Huawei setzt auf Partner aus der Industrie

Partner aus der Industrie, wie etwa Roboterbauer Kuka, sollen bei der Entwicklung vertikaler Lösungen helfen.
Partner aus der Industrie, wie etwa Roboterbauer Kuka, sollen bei der Entwicklung vertikaler Lösungen helfen.
Foto: Hill

Um dieses Ziel zu erreichen ist der Konzern vier strategische Allianzen mit SAP, Accenture, Intel und Infosys eingegangen und unterhält über 1000 Partnerschaften in der EU. Dazu zählen auch die mehr als 30 Solutions Partner wie etwa die Deutsche Telekom, Fraunhofer, Siemens, Kuka, Honeywell und andere.
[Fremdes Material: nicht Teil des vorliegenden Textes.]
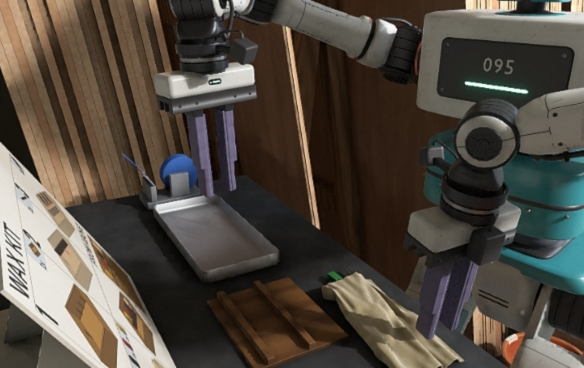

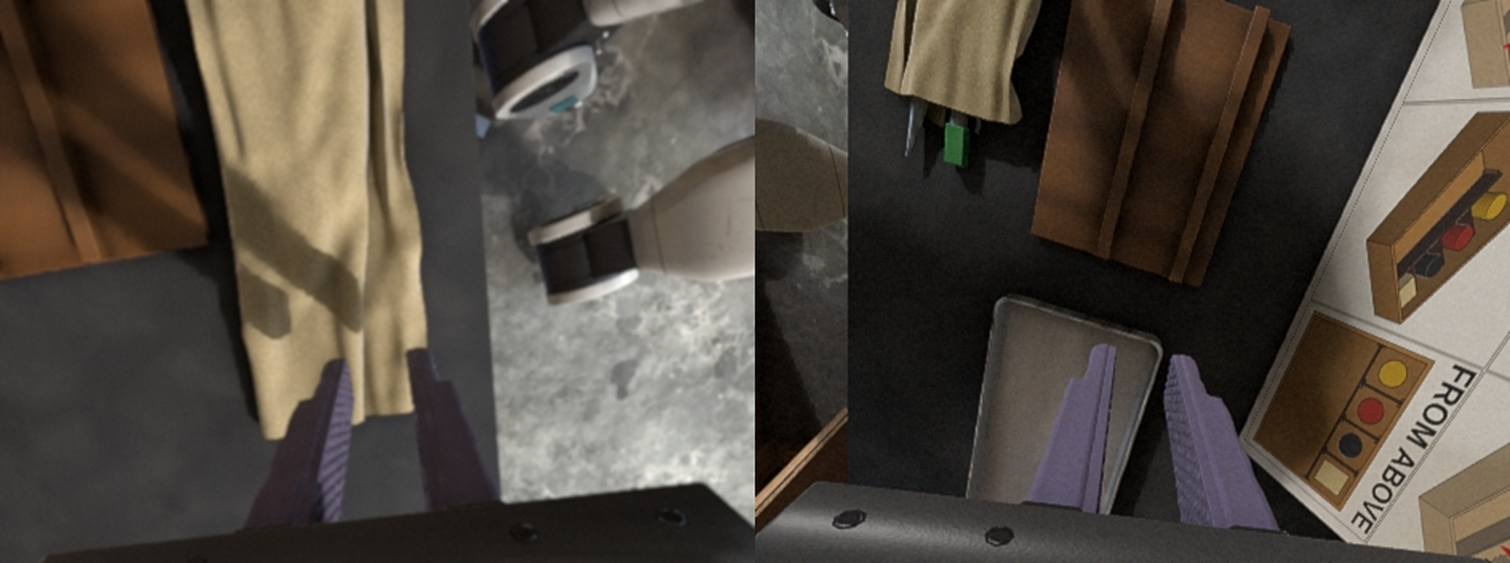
Weitere Partner sind etwa Mercedes Benz, Audi, Leica oder Schindler. Gerade von den Deutschen erhofft sich Pang eine Unterstützung bei der Entwicklung vertikaler Lösungen und glaubt, dass für beide Seiten eine win-win-Situation entstehen könne und man so gemeinsam die Weltmärkte mit IoT-Lösungen erobern könne. "Zumal Deutschland mit Industrie 4.0 und China mit dem Programm China 2025 ähnliche Ziele verfolgen", so der Europa-Chef weiter. Des Weiteren baut Pang auf drei Cloud-Ökosysteme, die sich an Telcos, vertikale Industrien und Consumer richten.

Drei Cloud-Ökosysteme

Die Telco-Cloud soll Carrier in die Lage versetzen, bessere Cloud Services anzubieten und ISVs die Migration von Cloud Applikationen vereinfachen. Im Cloud-Ökosystem für vertikale Industrien will Huawei mit dem Know how der oben angesprochenen Partner branchenspezifische Lösungen entwickeln. Dabei ist Peng davon überzeugt, dass 2025 85 Prozent aller Enterprise Applications in der Cloud gehostet werden. Beim Consumer Cloud-Ökosystem hat Huawei vor allem das Angebot von Content im Visier. Zumal der Verkauf von rund 300.000 Smartphones pro Tag die Nachfrage nach Content weiter steigert. Entsprechende Angebote will Huawei mit 500 Partnern entwickeln.